= Crime Victims Treatment Center =

Rape crisis centre in New York City, USA

The Crime Victims Treatment Center (CVTC) is the first rape crisis center founded in New York City in 1977. It is a 501(c)3 nonprofit in New York City whose mission is to help people heal from violent crime. Their focus is on sexual assault and domestic abuse survivors.

== History ==
In 1977, a violent rape occurred on Columbia University campus. Witnesses called an ambulance, and the young woman was taken to the Emergency Department of St. Luke's Hospital. With no protocol on what to do with rape victims, the doctors transferred her to the Psychiatric Emergency Department. After she was discharged, she left Columbia, and was not connected to any support. After outrage from the community, an emergency department social worker, administrator, a doctor, and several members of the Upper West Side community formed a steering committee was and developed protocols and this first rape crisis center was founded.

In 1986, CVTC became the first victim treatment center to offer psychiatric consultation and medication supervision in its treatment services.
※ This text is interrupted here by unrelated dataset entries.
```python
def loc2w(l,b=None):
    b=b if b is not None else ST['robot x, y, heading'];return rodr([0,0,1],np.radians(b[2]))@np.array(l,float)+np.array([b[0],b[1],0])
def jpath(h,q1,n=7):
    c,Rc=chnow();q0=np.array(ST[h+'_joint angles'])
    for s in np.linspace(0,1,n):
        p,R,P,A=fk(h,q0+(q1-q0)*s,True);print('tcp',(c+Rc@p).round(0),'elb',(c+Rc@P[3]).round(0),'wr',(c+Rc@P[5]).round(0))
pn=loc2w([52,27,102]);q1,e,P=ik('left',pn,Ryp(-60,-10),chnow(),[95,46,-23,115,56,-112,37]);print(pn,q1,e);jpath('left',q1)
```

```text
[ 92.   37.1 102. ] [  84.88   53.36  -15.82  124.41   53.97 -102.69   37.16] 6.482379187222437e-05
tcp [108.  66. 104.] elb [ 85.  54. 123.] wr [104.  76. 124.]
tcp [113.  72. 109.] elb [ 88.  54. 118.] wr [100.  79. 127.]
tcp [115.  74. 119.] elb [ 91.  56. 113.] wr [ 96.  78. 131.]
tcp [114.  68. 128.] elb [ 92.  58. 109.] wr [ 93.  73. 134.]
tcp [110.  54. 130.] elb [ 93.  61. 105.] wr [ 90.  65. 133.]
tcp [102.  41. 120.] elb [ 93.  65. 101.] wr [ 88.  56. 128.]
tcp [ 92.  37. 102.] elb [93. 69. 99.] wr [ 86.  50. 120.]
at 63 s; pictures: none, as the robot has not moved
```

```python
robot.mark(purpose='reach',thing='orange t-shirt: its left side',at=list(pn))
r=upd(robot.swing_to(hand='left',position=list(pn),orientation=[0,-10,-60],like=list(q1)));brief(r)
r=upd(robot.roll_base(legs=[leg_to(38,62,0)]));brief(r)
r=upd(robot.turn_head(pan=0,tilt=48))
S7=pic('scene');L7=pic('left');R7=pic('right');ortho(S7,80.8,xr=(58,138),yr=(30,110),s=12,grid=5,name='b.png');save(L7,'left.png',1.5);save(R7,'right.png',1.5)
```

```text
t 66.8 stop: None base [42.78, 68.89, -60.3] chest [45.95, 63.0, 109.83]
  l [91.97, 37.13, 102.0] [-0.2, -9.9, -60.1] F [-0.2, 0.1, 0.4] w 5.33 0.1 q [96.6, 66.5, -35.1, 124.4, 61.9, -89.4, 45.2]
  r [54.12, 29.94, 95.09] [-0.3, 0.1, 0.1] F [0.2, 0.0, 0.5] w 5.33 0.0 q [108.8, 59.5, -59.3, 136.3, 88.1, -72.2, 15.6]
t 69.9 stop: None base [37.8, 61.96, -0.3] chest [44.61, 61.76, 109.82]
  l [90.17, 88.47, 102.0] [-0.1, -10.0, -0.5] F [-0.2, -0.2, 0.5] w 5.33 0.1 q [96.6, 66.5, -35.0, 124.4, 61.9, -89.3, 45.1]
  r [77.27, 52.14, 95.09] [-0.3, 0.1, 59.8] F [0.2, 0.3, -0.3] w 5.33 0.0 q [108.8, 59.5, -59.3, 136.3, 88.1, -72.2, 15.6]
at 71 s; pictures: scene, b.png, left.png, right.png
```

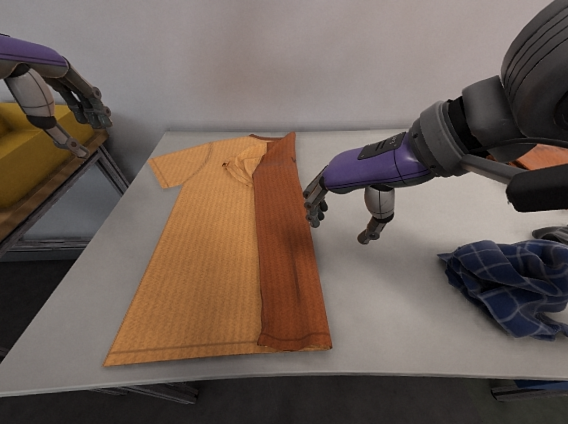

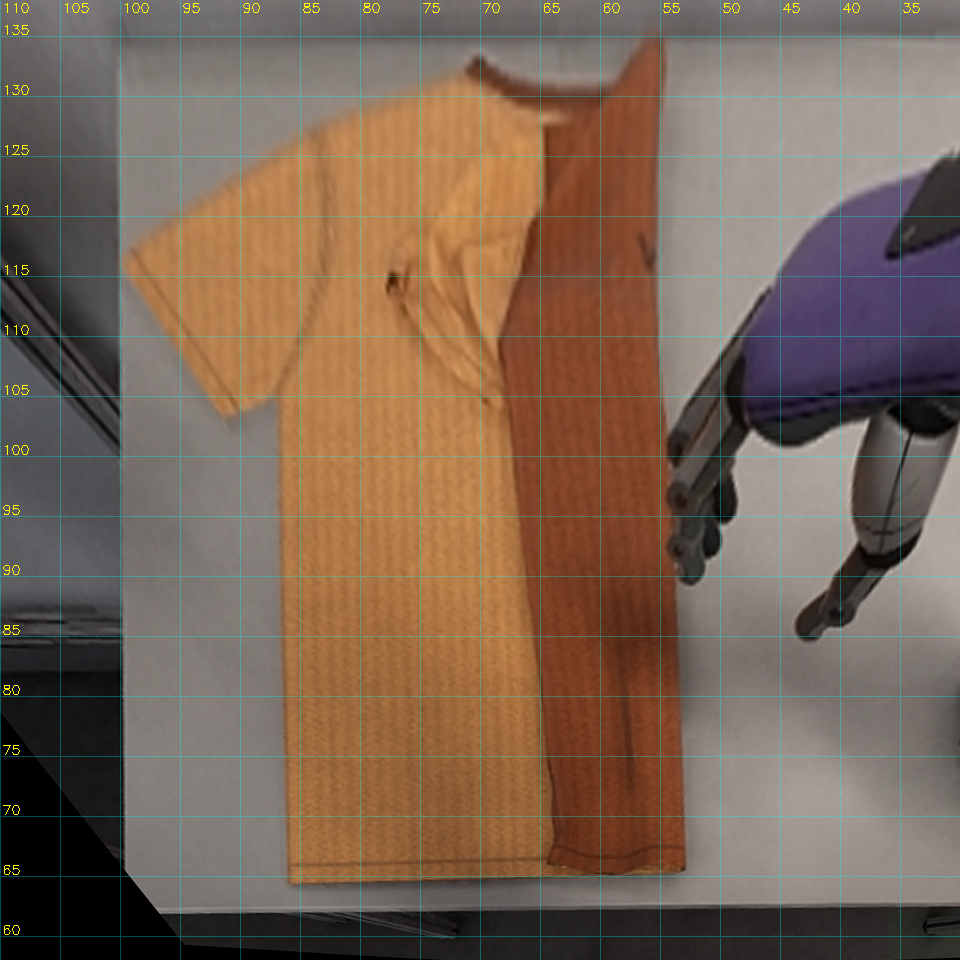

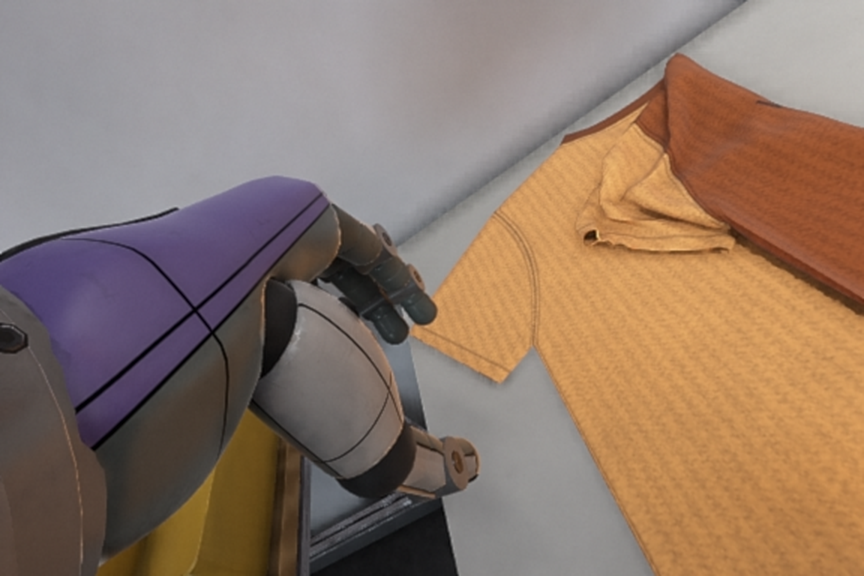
In 1998, CVTC started the first private hospital program in NYC to implement a sexual assault forensic examiner (SAFE) program.

== Programs ==
CVTC offers crisis intervention, individual and group trauma-focused therapy, legal advocacy, complementary therapy and psychiatric consultation.

"CVTC has a diverse staff of New York State licensed and certified professionals includes clinical social workers, a therapist, a psychiatrist, and a legal advocate. All are experts in the treatment of emotional trauma caused by victimization and have a combined total of over 150 years of experience. They also have over 170 dedicated volunteer advocates who are trained to provide emergency room crisis intervention, advocacy and emotional support for sexual assault and domestic violence survivors and their families."

== Funding ==
CVTC is partially funded by the Office of Victims Services as part of the New York State Government.

CVTC holds a yearly gala that honors a new group of survivors and/or advocates each year. Ticket sales go to funding CVTC. In 2025, the gala honorees were Drew Nixon, Evelyn Yang, and E. Jean Carroll.

Some recent years' total fundraising totals have been 5.84 million in 2021, 4.91 million in 2022, and 5.43 million in 2023.